Convergence proofs III: Continuous time interpretation

Post by Yifan Sun

I have recently been caught up in the flurry of analyzing popular convex optimization problems as discretizations of continuous ODEs, with the objective of simplifying convergence analysis and constructing better methods. This “flurry” is by no means recent, with a somewhat “but we always knew this” vibe, and is by no means restricted to the couple papers cited in this post. However, since I’m spending these couple posts focused on the three methods VGD, PHB, and NAG, the string of papers I cited are some that directly address continuous ODE interpretations of these methods. While I don’t think I can ever fully untangle the relationships of these three methods to each other, continuous ODEs provide an interesting interpretation, and interestingly enough, also shed light on how to construct good estimate sequences.

tl;dr: continuous time proofs are way easier than their discrete versions, but the “rankings” are somewhat preserved: VGD + strong convexity is easiest, followed by VGD + convex, with a significant jump in difficulty for the two accelerated methods. The flavor of the proofs are also not that different than the discretized proofs, where telescoping $\to$ integrating, estimate sequence functions $\to$ energy functions, etc. Still, the results are somewhat surprising; namely, there is no significant difference between PHD and NAG iteration scheme; however, each choice of optimal parameters $\alpha$ and $\beta$ does make a significant difference.

The big idea

The most relevant continuous ODE in convex optimization is gradient flow $$\dot z(t) = -\nabla f(z(t)).\qquad \text{(Gradient Flow)}$$ where many have made the observation that the forward Euler discretization scheme results in the VGD method $$x_{k+1} \approx x_k + h \dot x_k = x_k – h\nabla f(x_k). \qquad \text{(VGD)}$$. There are two advantages of analyzing this ODE over VGD itself:

  1. The analysis of (ODE) has very little gradient smoothness requirements.
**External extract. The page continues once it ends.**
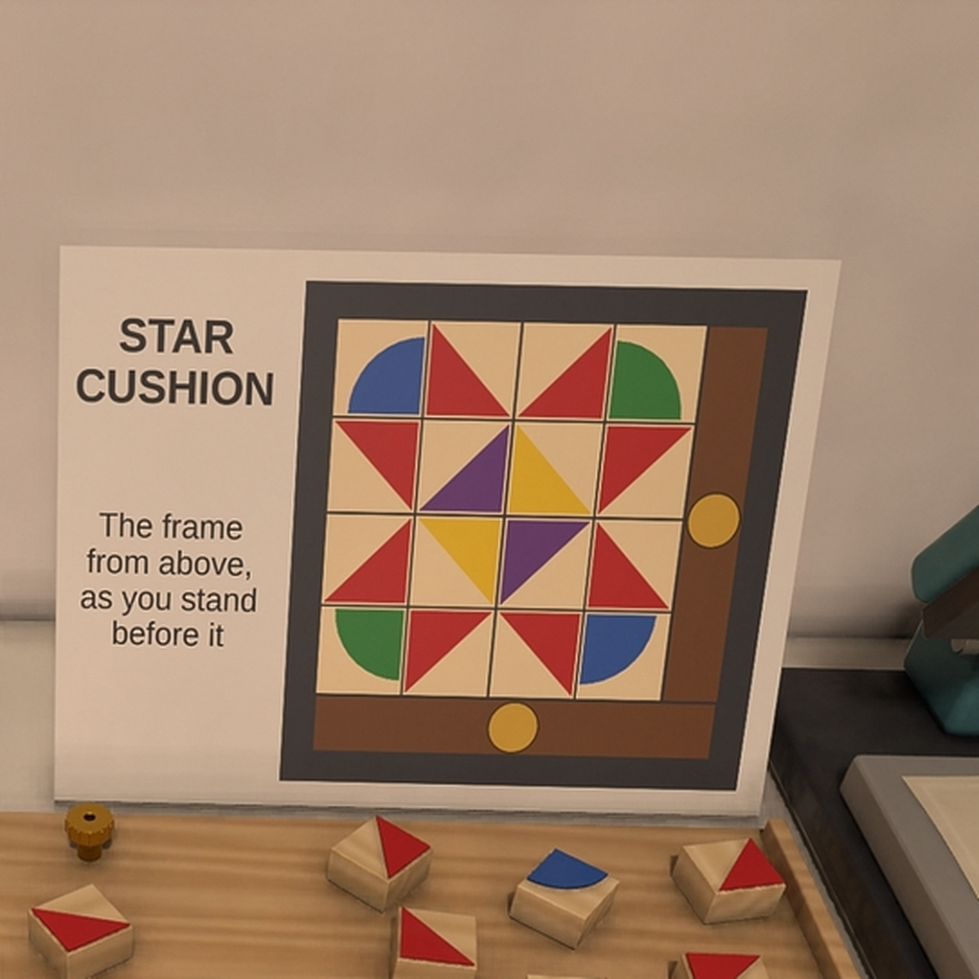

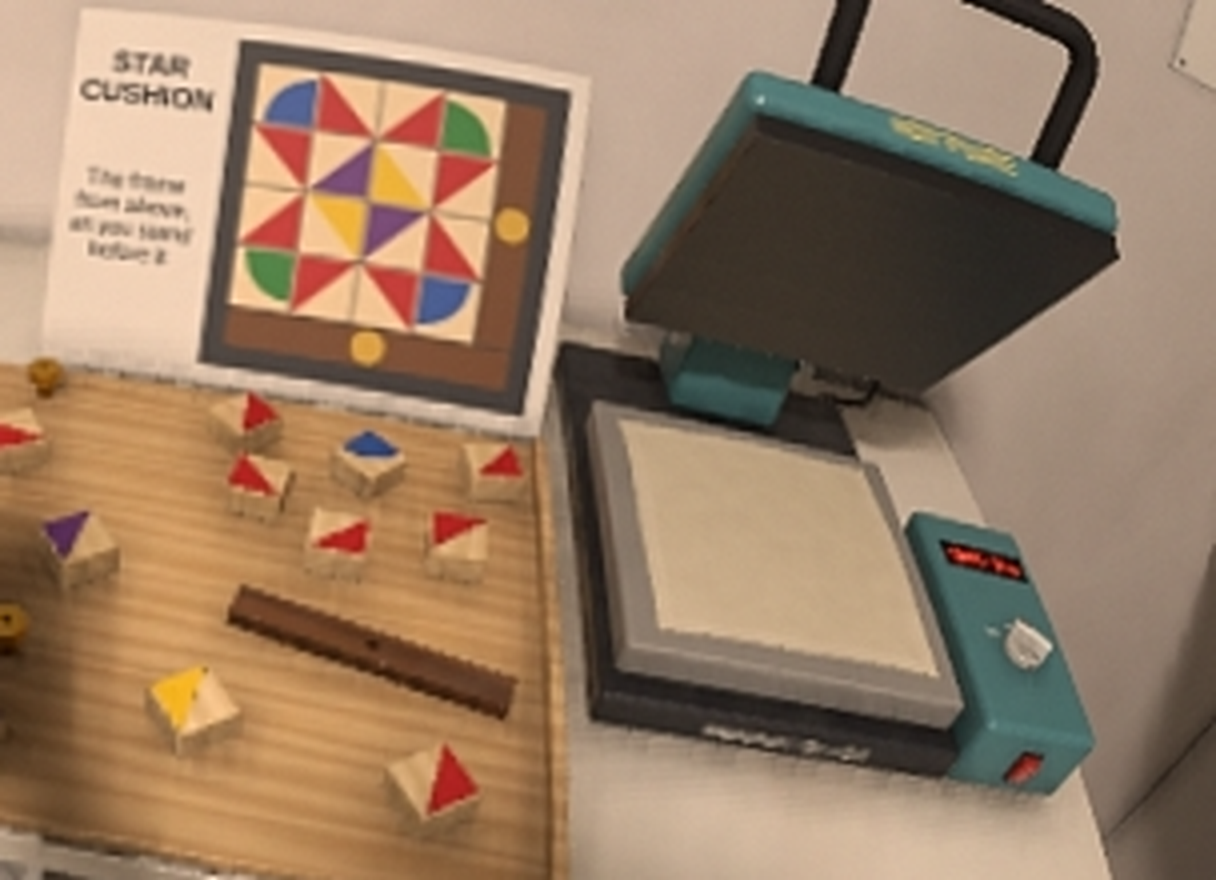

In fact, as long as the gradient exists and is continuous everywhere, we are golden; no need for $L$-smoothness with any specified $L$. This is because problems caused by bad $L$ estimation translates into discretization errors, which can be swept under the carpet of discretization convergence rates, which is well known in numerical analysis.
  2. The analysis is “easier to generalize”. Often, the proofs of convergence for standard methods can be long and involved, and somewhat unintuitive to a newcomer. In contrast, the proofs for the ODE, even if they are involved, somewhat correlate with standard differential equations results. Additionally, if the methods are relatable to physical systems (we see words like “momentum” and “friction” pop up) then this makes the methods seem a bit less opaque.

However, nothing comes for free. In my view, the primary disadvantage of continuous time analysis is that there are different ways to discretize, and different discretizations seem to lead to different results.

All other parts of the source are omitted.